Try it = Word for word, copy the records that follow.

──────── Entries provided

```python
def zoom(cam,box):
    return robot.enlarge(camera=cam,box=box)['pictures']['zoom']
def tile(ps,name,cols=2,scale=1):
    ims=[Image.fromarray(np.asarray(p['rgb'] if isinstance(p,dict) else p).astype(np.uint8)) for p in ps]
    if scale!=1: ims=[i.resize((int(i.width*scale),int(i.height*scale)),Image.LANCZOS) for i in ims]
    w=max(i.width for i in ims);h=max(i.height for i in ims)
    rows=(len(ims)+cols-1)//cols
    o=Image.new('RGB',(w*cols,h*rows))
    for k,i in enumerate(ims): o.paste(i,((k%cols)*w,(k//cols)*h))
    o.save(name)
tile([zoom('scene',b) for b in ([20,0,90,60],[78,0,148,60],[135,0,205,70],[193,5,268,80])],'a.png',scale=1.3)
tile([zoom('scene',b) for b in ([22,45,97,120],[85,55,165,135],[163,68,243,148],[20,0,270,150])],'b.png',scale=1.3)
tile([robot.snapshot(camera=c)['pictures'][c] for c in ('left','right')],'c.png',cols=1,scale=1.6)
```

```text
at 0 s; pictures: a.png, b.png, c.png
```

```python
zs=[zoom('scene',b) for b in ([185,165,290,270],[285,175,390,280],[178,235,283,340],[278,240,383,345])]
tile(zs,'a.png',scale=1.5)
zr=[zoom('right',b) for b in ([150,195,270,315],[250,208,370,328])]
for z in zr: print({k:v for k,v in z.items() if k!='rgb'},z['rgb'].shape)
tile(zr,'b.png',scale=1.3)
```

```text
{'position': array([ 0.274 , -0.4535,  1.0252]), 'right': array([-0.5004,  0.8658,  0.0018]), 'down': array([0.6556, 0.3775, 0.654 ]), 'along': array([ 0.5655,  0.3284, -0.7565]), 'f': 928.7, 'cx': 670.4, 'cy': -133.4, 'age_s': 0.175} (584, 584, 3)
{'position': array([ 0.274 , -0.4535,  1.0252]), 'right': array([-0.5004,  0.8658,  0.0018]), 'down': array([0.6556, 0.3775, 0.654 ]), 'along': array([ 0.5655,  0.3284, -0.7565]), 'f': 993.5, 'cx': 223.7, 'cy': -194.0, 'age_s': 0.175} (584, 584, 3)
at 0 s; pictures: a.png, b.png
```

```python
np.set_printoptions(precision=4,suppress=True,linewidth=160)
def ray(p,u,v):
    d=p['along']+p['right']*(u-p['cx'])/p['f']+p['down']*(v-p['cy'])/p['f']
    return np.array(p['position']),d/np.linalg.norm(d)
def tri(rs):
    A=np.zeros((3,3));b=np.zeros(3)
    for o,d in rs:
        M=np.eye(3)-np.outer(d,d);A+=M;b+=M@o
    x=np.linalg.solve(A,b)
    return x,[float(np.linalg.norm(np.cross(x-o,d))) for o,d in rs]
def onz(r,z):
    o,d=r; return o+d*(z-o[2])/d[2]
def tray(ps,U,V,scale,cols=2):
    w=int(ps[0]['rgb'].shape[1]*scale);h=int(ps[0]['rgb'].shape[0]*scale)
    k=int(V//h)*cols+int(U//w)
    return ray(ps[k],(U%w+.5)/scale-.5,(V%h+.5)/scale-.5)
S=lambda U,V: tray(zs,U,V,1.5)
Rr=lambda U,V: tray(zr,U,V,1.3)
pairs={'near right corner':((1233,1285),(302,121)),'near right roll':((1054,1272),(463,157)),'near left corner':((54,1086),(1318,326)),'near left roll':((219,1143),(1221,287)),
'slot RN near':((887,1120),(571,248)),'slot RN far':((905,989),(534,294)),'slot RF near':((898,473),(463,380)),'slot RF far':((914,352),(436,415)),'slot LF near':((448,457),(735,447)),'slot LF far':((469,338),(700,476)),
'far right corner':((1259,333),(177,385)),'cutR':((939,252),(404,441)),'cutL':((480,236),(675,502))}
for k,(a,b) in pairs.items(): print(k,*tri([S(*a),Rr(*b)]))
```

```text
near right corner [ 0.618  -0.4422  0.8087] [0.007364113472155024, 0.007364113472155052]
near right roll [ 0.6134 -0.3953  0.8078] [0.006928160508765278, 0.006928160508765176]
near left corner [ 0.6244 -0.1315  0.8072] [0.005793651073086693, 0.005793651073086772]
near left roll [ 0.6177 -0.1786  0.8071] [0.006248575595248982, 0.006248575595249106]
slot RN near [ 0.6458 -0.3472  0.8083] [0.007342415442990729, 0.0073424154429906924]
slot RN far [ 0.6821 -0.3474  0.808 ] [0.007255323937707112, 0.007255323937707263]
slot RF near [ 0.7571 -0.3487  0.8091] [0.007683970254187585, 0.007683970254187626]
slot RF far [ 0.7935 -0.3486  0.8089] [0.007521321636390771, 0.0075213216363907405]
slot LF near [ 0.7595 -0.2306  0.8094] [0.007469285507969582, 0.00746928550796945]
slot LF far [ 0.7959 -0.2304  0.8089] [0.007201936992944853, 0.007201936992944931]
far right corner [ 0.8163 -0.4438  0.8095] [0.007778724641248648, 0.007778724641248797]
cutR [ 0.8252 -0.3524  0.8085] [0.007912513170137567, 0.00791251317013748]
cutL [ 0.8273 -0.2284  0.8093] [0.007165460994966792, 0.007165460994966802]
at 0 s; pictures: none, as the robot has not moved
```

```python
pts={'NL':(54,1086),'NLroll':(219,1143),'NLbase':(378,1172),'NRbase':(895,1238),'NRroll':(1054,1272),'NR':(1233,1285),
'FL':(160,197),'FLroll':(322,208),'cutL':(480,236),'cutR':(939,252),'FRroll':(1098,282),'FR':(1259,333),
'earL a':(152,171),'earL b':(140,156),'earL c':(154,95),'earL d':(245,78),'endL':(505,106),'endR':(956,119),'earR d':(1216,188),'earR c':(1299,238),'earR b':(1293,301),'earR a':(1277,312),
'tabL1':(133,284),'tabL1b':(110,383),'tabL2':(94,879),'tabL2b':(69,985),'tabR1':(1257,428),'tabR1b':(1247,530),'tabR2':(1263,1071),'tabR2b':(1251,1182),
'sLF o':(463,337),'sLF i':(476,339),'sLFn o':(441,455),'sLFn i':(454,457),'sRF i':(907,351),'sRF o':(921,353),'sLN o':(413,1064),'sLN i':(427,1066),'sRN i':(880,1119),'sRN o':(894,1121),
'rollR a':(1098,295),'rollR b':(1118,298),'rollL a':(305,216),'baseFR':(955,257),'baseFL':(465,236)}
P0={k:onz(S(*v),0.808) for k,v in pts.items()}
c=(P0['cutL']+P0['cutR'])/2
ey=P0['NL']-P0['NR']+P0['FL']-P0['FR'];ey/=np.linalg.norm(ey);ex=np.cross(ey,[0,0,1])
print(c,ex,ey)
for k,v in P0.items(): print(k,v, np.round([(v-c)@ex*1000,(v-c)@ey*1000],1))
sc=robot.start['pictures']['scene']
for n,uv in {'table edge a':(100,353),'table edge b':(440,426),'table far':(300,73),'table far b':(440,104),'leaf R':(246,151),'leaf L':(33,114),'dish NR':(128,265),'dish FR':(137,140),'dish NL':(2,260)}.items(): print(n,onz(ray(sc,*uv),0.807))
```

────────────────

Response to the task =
```python
def zoom(cam,box):
    return robot.enlarge(camera=cam,box=box)['pictures']['zoom']
def tile(ps,name,cols=2,scale=1):
    ims=[Image.fromarray(np.asarray(p['rgb'] if isinstance(p,dict) else p).astype(np.uint8)) for p in ps]
    if scale!=1: ims=[i.resize((int(i.width*scale),int(i.height*scale)),Image.LANCZOS) for i in ims]
    w=max(i.width for i in ims);h=max(i.height for i in ims)
    rows=(len(ims)+cols-1)//cols
    o=Image.new('RGB',(w*cols,h*rows))
    for k,i in enumerate(ims): o.paste(i,((k%cols)*w,(k//cols)*h))
    o.save(name)
tile([zoom('scene',b) for b in ([20,0,90,60],[78,0,148,60],[135,0,205,70],[193,5,268,80])],'a.png',scale=1.3)
tile([zoom('scene',b) for b in ([22,45,97,120],[85,55,165,135],[163,68,243,148],[20,0,270,150])],'b.png',scale=1.3)
tile([robot.snapshot(camera=c)['pictures'][c] for c in ('left','right')],'c.png',cols=1,scale=1.6)
```

```text
at 0 s; pictures: a.png, b.png, c.png
```

```python
zs=[zoom('scene',b) for b in ([185,165,290,270],[285,175,390,280],[178,235,283,340],[278,240,383,345])]
tile(zs,'a.png',scale=1.5)
zr=[zoom('right',b) for b in ([150,195,270,315],[250,208,370,328])]
for z in zr: print({k:v for k,v in z.items() if k!='rgb'},z['rgb'].shape)
tile(zr,'b.png',scale=1.3)
```

```text
{'position': array([ 0.274 , -0.4535,  1.0252]), 'right': array([-0.5004,  0.8658,  0.0018]), 'down': array([0.6556, 0.3775, 0.654 ]), 'along': array([ 0.5655,  0.3284, -0.7565]), 'f': 928.7, 'cx': 670.4, 'cy': -133.4, 'age_s': 0.175} (584, 584, 3)
{'position': array([ 0.274 , -0.4535,  1.0252]), 'right': array([-0.5004,  0.8658,  0.0018]), 'down': array([0.6556, 0.3775, 0.654 ]), 'along': array([ 0.5655,  0.3284, -0.7565]), 'f': 993.5, 'cx': 223.7, 'cy': -194.0, 'age_s': 0.175} (584, 584, 3)
at 0 s; pictures: a.png, b.png
```

```python
np.set_printoptions(precision=4,suppress=True,linewidth=160)
def ray(p,u,v):
    d=p['along']+p['right']*(u-p['cx'])/p['f']+p['down']*(v-p['cy'])/p['f']
    return np.array(p['position']),d/np.linalg.norm(d)
def tri(rs):
    A=np.zeros((3,3));b=np.zeros(3)
    for o,d in rs:
        M=np.eye(3)-np.outer(d,d);A+=M;b+=M@o
    x=np.linalg.solve(A,b)
    return x,[float(np.linalg.norm(np.cross(x-o,d))) for o,d in rs]
def onz(r,z):
    o,d=r; return o+d*(z-o[2])/d[2]
def tray(ps,U,V,scale,cols=2):
    w=int(ps[0]['rgb'].shape[1]*scale);h=int(ps[0]['rgb'].shape[0]*scale)
    k=int(V//h)*cols+int(U//w)
    return ray(ps[k],(U%w+.5)/scale-.5,(V%h+.5)/scale-.5)
S=lambda U,V: tray(zs,U,V,1.5)
Rr=lambda U,V: tray(zr,U,V,1.3)
pairs={'near right corner':((1233,1285),(302,121)),'near right roll':((1054,1272),(463,157)),'near left corner':((54,1086),(1318,326)),'near left roll':((219,1143),(1221,287)),
'slot RN near':((887,1120),(571,248)),'slot RN far':((905,989),(534,294)),'slot RF near':((898,473),(463,380)),'slot RF far':((914,352),(436,415)),'slot LF near':((448,457),(735,447)),'slot LF far':((469,338),(700,476)),
'far right corner':((1259,333),(177,385)),'cutR':((939,252),(404,441)),'cutL':((480,236),(675,502))}
for k,(a,b) in pairs.items(): print(k,*tri([S(*a),Rr(*b)]))
```

```text
near right corner [ 0.618  -0.4422  0.8087] [0.007364113472155024, 0.007364113472155052]
near right roll [ 0.6134 -0.3953  0.8078] [0.006928160508765278, 0.006928160508765176]
near left corner [ 0.6244 -0.1315  0.8072] [0.005793651073086693, 0.005793651073086772]
near left roll [ 0.6177 -0.1786  0.8071] [0.006248575595248982, 0.006248575595249106]
slot RN near [ 0.6458 -0.3472  0.8083] [0.007342415442990729, 0.0073424154429906924]
slot RN far [ 0.6821 -0.3474  0.808 ] [0.007255323937707112, 0.007255323937707263]
slot RF near [ 0.7571 -0.3487  0.8091] [0.007683970254187585, 0.007683970254187626]
slot RF far [ 0.7935 -0.3486  0.8089] [0.007521321636390771, 0.0075213216363907405]
slot LF near [ 0.7595 -0.2306  0.8094] [0.007469285507969582, 0.00746928550796945]
slot LF far [ 0.7959 -0.2304  0.8089] [0.007201936992944853, 0.007201936992944931]
far right corner [ 0.8163 -0.4438  0.8095] [0.007778724641248648, 0.007778724641248797]
cutR [ 0.8252 -0.3524  0.8085] [0.007912513170137567, 0.00791251317013748]
cutL [ 0.8273 -0.2284  0.8093] [0.007165460994966792, 0.007165460994966802]
at 0 s; pictures: none, as the robot has not moved
```

```python
pts={'NL':(54,1086),'NLroll':(219,1143),'NLbase':(378,1172),'NRbase':(895,1238),'NRroll':(1054,1272),'NR':(1233,1285),
'FL':(160,197),'FLroll':(322,208),'cutL':(480,236),'cutR':(939,252),'FRroll':(1098,282),'FR':(1259,333),
'earL a':(152,171),'earL b':(140,156),'earL c':(154,95),'earL d':(245,78),'endL':(505,106),'endR':(956,119),'earR d':(1216,188),'earR c':(1299,238),'earR b':(1293,301),'earR a':(1277,312),
'tabL1':(133,284),'tabL1b':(110,383),'tabL2':(94,879),'tabL2b':(69,985),'tabR1':(1257,428),'tabR1b':(1247,530),'tabR2':(1263,1071),'tabR2b':(1251,1182),
'sLF o':(463,337),'sLF i':(476,339),'sLFn o':(441,455),'sLFn i':(454,457),'sRF i':(907,351),'sRF o':(921,353),'sLN o':(413,1064),'sLN i':(427,1066),'sRN i':(880,1119),'sRN o':(894,1121),
'rollR a':(1098,295),'rollR b':(1118,298),'rollL a':(305,216),'baseFR':(955,257),'baseFL':(465,236)}
P0={k:onz(S(*v),0.808) for k,v in pts.items()}
c=(P0['cutL']+P0['cutR'])/2
ey=P0['NL']-P0['NR']+P0['FL']-P0['FR'];ey/=np.linalg.norm(ey);ex=np.cross(ey,[0,0,1])
print(c,ex,ey)
for k,v in P0.items(): print(k,v, np.round([(v-c)@ex*1000,(v-c)@ey*1000],1))
sc=robot.start['pictures']['scene']
for n,uv in {'table edge a':(100,353),'table edge b':(440,426),'table far':(300,73),'table far b':(440,104),'leaf R':(246,151),'leaf L':(33,114),'dish NR':(128,265),'dish FR':(137,140),'dish NL':(2,260)}.items(): print(n,onz(ray(sc,*uv),0.807))
```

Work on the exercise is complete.